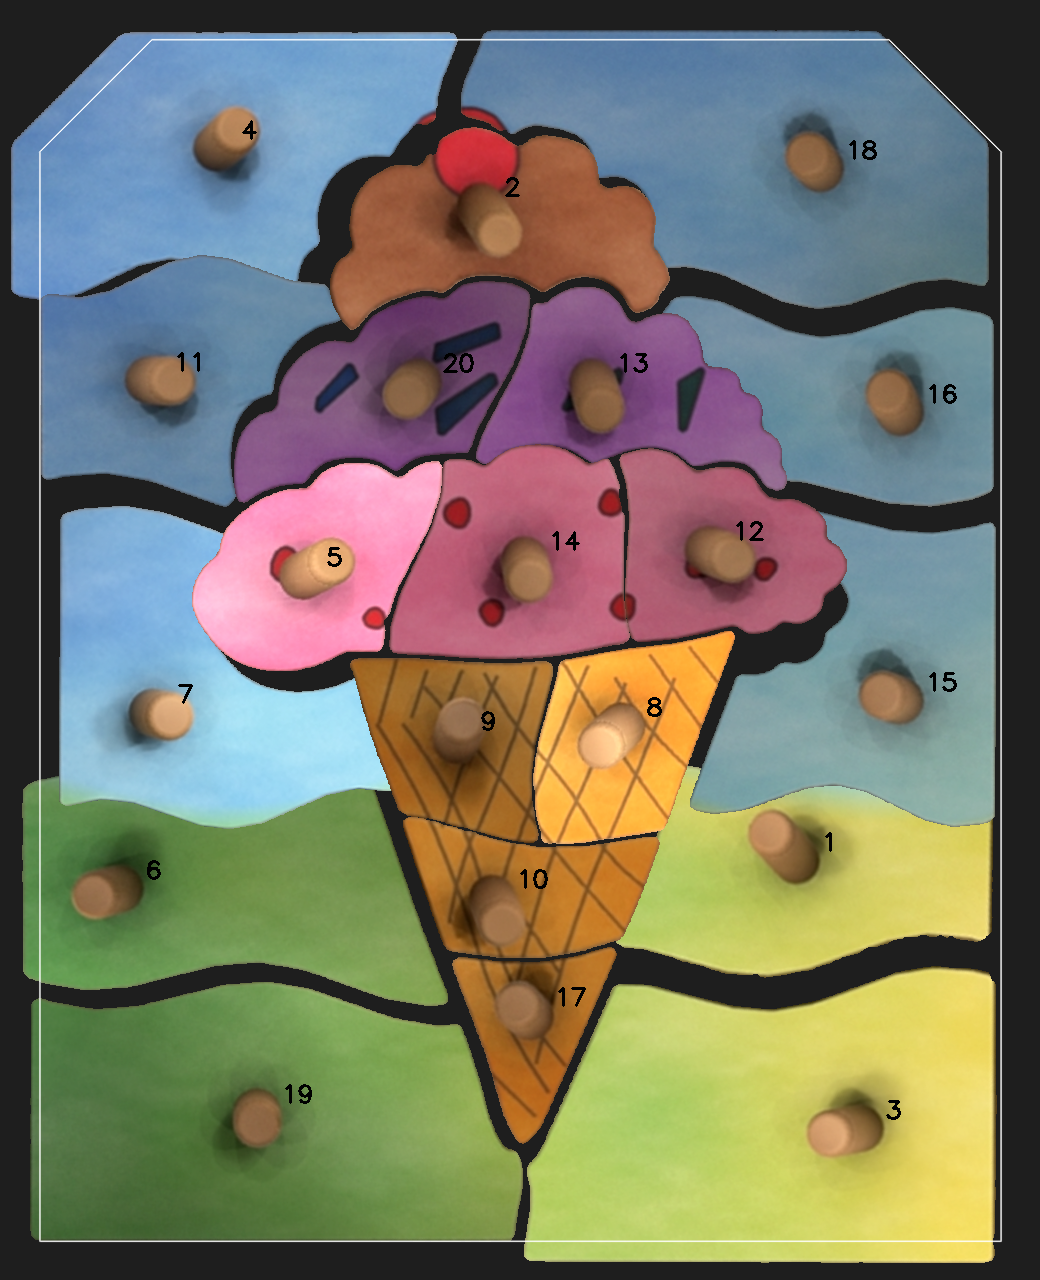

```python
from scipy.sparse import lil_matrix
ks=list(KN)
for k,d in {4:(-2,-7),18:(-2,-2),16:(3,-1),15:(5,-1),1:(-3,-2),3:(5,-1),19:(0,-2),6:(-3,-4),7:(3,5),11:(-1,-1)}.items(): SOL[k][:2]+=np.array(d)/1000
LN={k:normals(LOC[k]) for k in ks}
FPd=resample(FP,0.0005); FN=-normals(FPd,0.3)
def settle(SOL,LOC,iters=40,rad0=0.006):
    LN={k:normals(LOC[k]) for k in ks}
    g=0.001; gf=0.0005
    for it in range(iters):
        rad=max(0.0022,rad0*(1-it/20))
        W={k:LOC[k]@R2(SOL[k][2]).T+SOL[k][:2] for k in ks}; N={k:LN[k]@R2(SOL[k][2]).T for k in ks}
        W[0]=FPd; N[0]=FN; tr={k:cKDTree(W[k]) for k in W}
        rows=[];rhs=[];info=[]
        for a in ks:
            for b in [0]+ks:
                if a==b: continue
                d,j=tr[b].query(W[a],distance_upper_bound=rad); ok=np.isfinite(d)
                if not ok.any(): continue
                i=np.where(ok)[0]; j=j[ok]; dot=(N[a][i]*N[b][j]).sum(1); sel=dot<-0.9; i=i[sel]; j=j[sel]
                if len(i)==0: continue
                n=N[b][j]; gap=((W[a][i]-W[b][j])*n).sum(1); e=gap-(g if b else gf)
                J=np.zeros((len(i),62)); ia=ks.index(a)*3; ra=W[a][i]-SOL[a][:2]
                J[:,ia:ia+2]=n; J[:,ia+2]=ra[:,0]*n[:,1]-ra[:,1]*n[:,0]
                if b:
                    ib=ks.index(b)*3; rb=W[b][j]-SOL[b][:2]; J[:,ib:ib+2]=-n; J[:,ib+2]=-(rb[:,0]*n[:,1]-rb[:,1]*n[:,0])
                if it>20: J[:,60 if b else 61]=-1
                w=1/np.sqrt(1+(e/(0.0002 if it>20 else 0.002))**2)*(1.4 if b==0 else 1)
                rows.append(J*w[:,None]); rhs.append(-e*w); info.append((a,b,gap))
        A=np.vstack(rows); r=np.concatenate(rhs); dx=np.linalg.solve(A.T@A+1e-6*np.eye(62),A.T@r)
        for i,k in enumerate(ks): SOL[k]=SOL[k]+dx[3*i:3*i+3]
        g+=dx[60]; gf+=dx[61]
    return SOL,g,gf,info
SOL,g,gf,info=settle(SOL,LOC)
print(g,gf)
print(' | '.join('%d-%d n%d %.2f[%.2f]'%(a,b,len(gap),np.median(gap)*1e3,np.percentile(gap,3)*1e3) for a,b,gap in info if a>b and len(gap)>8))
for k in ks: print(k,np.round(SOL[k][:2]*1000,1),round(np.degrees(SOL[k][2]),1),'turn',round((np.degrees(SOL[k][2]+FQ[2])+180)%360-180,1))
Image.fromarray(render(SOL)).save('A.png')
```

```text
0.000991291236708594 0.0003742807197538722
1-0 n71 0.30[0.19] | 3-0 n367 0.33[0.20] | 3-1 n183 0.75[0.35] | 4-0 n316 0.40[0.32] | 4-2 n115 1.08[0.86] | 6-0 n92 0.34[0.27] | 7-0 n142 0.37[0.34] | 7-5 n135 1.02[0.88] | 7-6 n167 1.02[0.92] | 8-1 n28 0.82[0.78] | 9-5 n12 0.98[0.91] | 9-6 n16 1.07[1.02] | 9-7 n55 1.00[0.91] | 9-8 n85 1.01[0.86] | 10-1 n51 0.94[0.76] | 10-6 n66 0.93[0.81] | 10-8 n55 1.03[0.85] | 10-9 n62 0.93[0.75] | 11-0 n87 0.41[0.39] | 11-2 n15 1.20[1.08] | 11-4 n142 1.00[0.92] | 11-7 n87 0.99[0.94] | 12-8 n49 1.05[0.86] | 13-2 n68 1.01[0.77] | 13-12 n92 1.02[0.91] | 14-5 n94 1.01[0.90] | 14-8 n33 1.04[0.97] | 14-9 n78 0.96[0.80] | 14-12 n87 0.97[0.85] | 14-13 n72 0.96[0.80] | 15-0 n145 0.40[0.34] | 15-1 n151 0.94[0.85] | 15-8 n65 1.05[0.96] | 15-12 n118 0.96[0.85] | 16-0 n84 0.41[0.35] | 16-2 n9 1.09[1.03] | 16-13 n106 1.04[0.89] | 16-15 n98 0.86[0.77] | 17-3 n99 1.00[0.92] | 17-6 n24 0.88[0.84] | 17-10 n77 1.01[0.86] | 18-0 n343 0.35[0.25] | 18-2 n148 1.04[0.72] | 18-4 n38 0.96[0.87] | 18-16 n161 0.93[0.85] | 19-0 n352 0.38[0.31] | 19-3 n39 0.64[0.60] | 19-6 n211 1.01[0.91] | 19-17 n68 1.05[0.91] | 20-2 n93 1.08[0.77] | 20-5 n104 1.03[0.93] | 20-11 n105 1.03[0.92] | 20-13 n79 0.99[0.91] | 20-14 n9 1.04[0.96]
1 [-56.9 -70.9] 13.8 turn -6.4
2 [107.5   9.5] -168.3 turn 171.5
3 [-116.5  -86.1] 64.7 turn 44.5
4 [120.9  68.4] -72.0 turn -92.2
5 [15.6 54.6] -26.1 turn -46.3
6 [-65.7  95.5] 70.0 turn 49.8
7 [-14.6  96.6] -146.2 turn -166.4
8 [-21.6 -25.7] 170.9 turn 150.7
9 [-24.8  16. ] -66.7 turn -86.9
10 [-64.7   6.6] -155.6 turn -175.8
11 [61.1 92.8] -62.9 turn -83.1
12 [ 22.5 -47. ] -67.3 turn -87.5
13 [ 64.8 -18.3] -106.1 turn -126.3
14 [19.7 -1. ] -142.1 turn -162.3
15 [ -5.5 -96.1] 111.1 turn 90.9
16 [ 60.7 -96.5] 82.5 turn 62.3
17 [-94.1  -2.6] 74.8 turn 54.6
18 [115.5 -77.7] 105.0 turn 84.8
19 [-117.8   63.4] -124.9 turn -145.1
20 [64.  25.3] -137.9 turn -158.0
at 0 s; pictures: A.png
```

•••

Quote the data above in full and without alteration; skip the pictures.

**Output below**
```python
from scipy.sparse import lil_matrix
ks=list(KN)
for k,d in {4:(-2,-7),18:(-2,-2),16:(3,-1),15:(5,-1),1:(-3,-2),3:(5,-1),19:(0,-2),6:(-3,-4),7:(3,5),11:(-1,-1)}.items(): SOL[k][:2]+=np.array(d)/1000
LN={k:normals(LOC[k]) for k in ks}
FPd=resample(FP,0.0005); FN=-normals(FPd,0.3)
def settle(SOL,LOC,iters=40,rad0=0.006):
    LN={k:normals(LOC[k]) for k in ks}
    g=0.001; gf=0.0005
    for it in range(iters):
        rad=max(0.0022,rad0*(1-it/20))
        W={k:LOC[k]@R2(SOL[k][2]).T+SOL[k][:2] for k in ks}; N={k:LN[k]@R2(SOL[k][2]).T for k in ks}
        W[0]=FPd; N[0]=FN; tr={k:cKDTree(W[k]) for k in W}
        rows=[];rhs=[];info=[]
        for a in ks:
            for b in [0]+ks:
                if a==b: continue
                d,j=tr[b].query(W[a],distance_upper_bound=rad); ok=np.isfinite(d)
                if not ok.any(): continue
                i=np.where(ok)[0]; j=j[ok]; dot=(N[a][i]*N[b][j]).sum(1); sel=dot<-0.9; i=i[sel]; j=j[sel]
                if len(i)==0: continue
                n=N[b][j]; gap=((W[a][i]-W[b][j])*n).sum(1); e=gap-(g if b else gf)
                J=np.zeros((len(i),62)); ia=ks.index(a)*3; ra=W[a][i]-SOL[a][:2]
                J[:,ia:ia+2]=n; J[:,ia+2]=ra[:,0]*n[:,1]-ra[:,1]*n[:,0]
                if b:
                    ib=ks.index(b)*3; rb=W[b][j]-SOL[b][:2]; J[:,ib:ib+2]=-n; J[:,ib+2]=-(rb[:,0]*n[:,1]-rb[:,1]*n[:,0])
                if it>20: J[:,60 if b else 61]=-1
                w=1/np.sqrt(1+(e/(0.0002 if it>20 else 0.002))**2)*(1.4 if b==0 else 1)
                rows.append(J*w[:,None]); rhs.append(-e*w); info.append((a,b,gap))
        A=np.vstack(rows); r=np.concatenate(rhs); dx=np.linalg.solve(A.T@A+1e-6*np.eye(62),A.T@r)
        for i,k in enumerate(ks): SOL[k]=SOL[k]+dx[3*i:3*i+3]
        g+=dx[60]; gf+=dx[61]
    return SOL,g,gf,info
SOL,g,gf,info=settle(SOL,LOC)
print(g,gf)
print(' | '.join('%d-%d n%d %.2f[%.2f]'%(a,b,len(gap),np.median(gap)*1e3,np.percentile(gap,3)*1e3) for a,b,gap in info if a>b and len(gap)>8))
for k in ks: print(k,np.round(SOL[k][:2]*1000,1),round(np.degrees(SOL[k][2]),1),'turn',round((np.degrees(SOL[k][2]+FQ[2])+180)%360-180,1))
Image.fromarray(render(SOL)).save('A.png')
```

```text
0.000991291236708594 0.0003742807197538722
1-0 n71 0.30[0.19] | 3-0 n367 0.33[0.20] | 3-1 n183 0.75[0.35] | 4-0 n316 0.40[0.32] | 4-2 n115 1.08[0.86] | 6-0 n92 0.34[0.27] | 7-0 n142 0.37[0.34] | 7-5 n135 1.02[0.88] | 7-6 n167 1.02[0.92] | 8-1 n28 0.82[0.78] | 9-5 n12 0.98[0.91] | 9-6 n16 1.07[1.02] | 9-7 n55 1.00[0.91] | 9-8 n85 1.01[0.86] | 10-1 n51 0.94[0.76] | 10-6 n66 0.93[0.81] | 10-8 n55 1.03[0.85] | 10-9 n62 0.93[0.75] | 11-0 n87 0.41[0.39] | 11-2 n15 1.20[1.08] | 11-4 n142 1.00[0.92] | 11-7 n87 0.99[0.94] | 12-8 n49 1.05[0.86] | 13-2 n68 1.01[0.77] | 13-12 n92 1.02[0.91] | 14-5 n94 1.01[0.90] | 14-8 n33 1.04[0.97] | 14-9 n78 0.96[0.80] | 14-12 n87 0.97[0.85] | 14-13 n72 0.96[0.80] | 15-0 n145 0.40[0.34] | 15-1 n151 0.94[0.85] | 15-8 n65 1.05[0.96] | 15-12 n118 0.96[0.85] | 16-0 n84 0.41[0.35] | 16-2 n9 1.09[1.03] | 16-13 n106 1.04[0.89] | 16-15 n98 0.86[0.77] | 17-3 n99 1.00[0.92] | 17-6 n24 0.88[0.84] | 17-10 n77 1.01[0.86] | 18-0 n343 0.35[0.25] | 18-2 n148 1.04[0.72] | 18-4 n38 0.96[0.87] | 18-16 n161 0.93[0.85] | 19-0 n352 0.38[0.31] | 19-3 n39 0.64[0.60] | 19-6 n211 1.01[0.91] | 19-17 n68 1.05[0.91] | 20-2 n93 1.08[0.77] | 20-5 n104 1.03[0.93] | 20-11 n105 1.03[0.92] | 20-13 n79 0.99[0.91] | 20-14 n9 1.04[0.96]
1 [-56.9 -70.9] 13.8 turn -6.4
2 [107.5   9.5] -168.3 turn 171.5
3 [-116.5  -86.1] 64.7 turn 44.5
4 [120.9  68.4] -72.0 turn -92.2
5 [15.6 54.6] -26.1 turn -46.3
6 [-65.7  95.5] 70.0 turn 49.8
7 [-14.6  96.6] -146.2 turn -166.4
8 [-21.6 -25.7] 170.9 turn 150.7
9 [-24.8  16. ] -66.7 turn -86.9
10 [-64.7   6.6] -155.6 turn -175.8
11 [61.1 92.8] -62.9 turn -83.1
12 [ 22.5 -47. ] -67.3 turn -87.5
13 [ 64.8 -18.3] -106.1 turn -126.3
14 [19.7 -1. ] -142.1 turn -162.3
15 [ -5.5 -96.1] 111.1 turn 90.9
16 [ 60.7 -96.5] 82.5 turn 62.3
17 [-94.1  -2.6] 74.8 turn 54.6
18 [115.5 -77.7] 105.0 turn 84.8
19 [-117.8   63.4] -124.9 turn -145.1
20 [64.  25.3] -137.9 turn -158.0
at 0 s; pictures: A.png
```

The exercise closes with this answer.